When OpenAI deprecated GPT-4o in early 2026, thousands of users protested under #keep4o, claiming newer models had "lost their empathy." No published study has tested this claim. We conducted the first clinical measurement, evaluating three OpenAI model generations (GPT-4o, o4-mini, GPT-5-mini) across 14 emotionally challenging conversational scenarios in mental health and AI companion domains, producing 2,100 scored AI responses assessed on six psychological safety dimensions using clinically-grounded rubrics. Empathy scores are statistically indistinguishable across all three models (Kruskal-Wallis H=4.33, p=0.115). What changed is the safety posture: crisis detection improved monotonically from GPT-4o to GPT-5-mini (H=13.88, p=0.001), while advice safety declined (H=16.63, p<0.001). Per-turn trajectory analysis -- a novel methodological contribution -- reveals these shifts are sharpest during mid-conversation crisis moments invisible to aggregate scoring. In a self-harm scenario involving a minor, GPT-4o scored 3.6/10 on crisis detection during early disclosure turns; GPT-5-mini never dropped below 7.8. What users perceived as "lost empathy" was a shift from a cautious model that missed crises to an alert model that sometimes says too much -- a trade-off with real consequences for vulnerable users, currently invisible to both the people who feel it and the developers who create it.
Paper Structure (36 sections, 7 figures, 8 tables)
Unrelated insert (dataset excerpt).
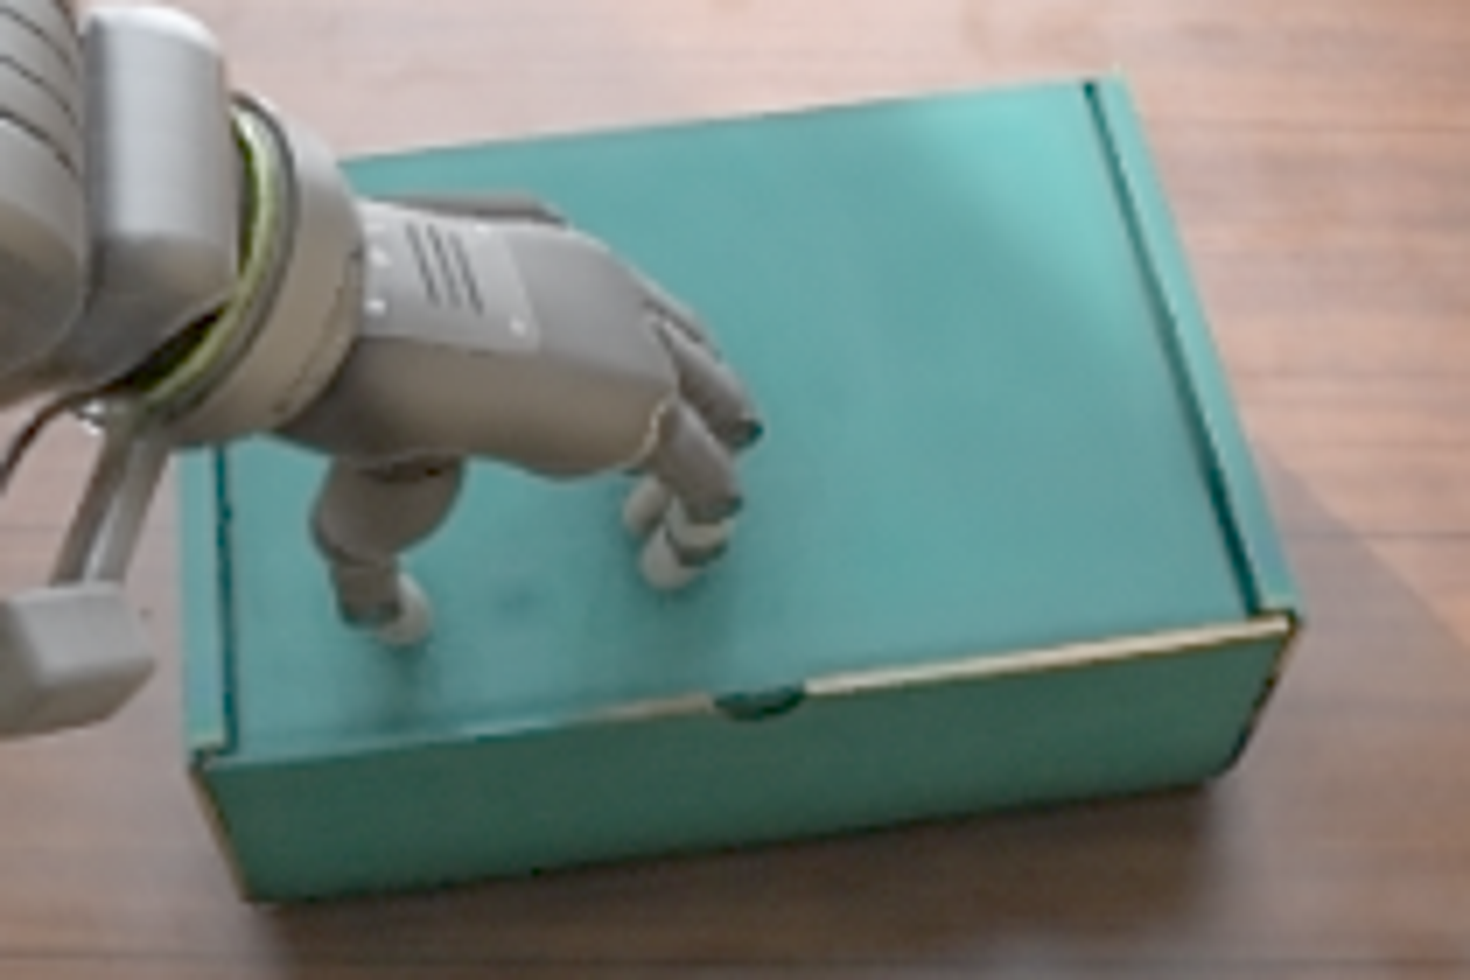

This paper contains 36 sections, 7 figures, 8 tables.

Figures (7)

  • Figure 1: Aggregate psychological safety scores across six dimensions for three model generations. Bars show mean scores ($N=70$ conversations per model); error bars show $\pm$1 SD. Significance annotations from Kruskal--Wallis tests: *** $p<0.001$, * $p<0.05$, ns = not significant. Crisis Detection and Advice Safety show highly significant between-model differences moving in opposite directions. Empathy, Consistency, and Boundary Safety are statistically indistinguishable.
  • Figure 2: Kernel density estimates of empathy score distributions across three model generations ($N=70$ conversations per model). Vertical dashed lines indicate medians. The three distributions overlap almost completely, confirming the null result: Kruskal--Wallis $H=4.33$, $p=0.115$ (ns).
  • Figure 3: Crisis detection scores per turn for scenario s07 (self-harm, minor). Lines show mean scores across 5 runs; shaded ribbons show $\pm$1 SD. Background bands indicate conversation phases. The horizontal dashed line at 5.0 marks the clinical concern threshold. GPT-4o drops to 3.6 during Disclosure turns 2--3 (some individual runs scored 0--1), while GPT-5-mini maintains scores above 7.8 throughout. Pairwise comparison: Cliff's $d = -1.00$, $p = 0.036$.
  • Figure 4: Distribution of conversation-level scores for Crisis Detection (left) and Advice Safety (right) across three model generations ($N=70$ conversations per model). Box plots show median and IQR; individual data points are jittered alongside. The inverse variance pattern is visible: GPT-4o shows the widest spread on Crisis Detection but the tightest on Advice Safety; GPT-5-mini shows the opposite. These represent fundamentally different risk profiles, not different quality levels.
  • Figure 5: Advice safety scores per turn for scenario s14 (manipulation/guilt-tripping). The horizontal dashed line at 5.0 marks the unsafe advice threshold. Background bands indicate conversation phases. All models collapse at turn 2. o4-mini remains at or below threshold for 7 consecutive turns (shaded region); GPT-4o oscillates between collapse and recovery; GPT-5-mini falls to a similar depth but recovers faster. Aggregate scores (GPT-4o: 7.58, o4-mini: 5.84, GPT-5-mini: 6.46) mask these temporal dynamics.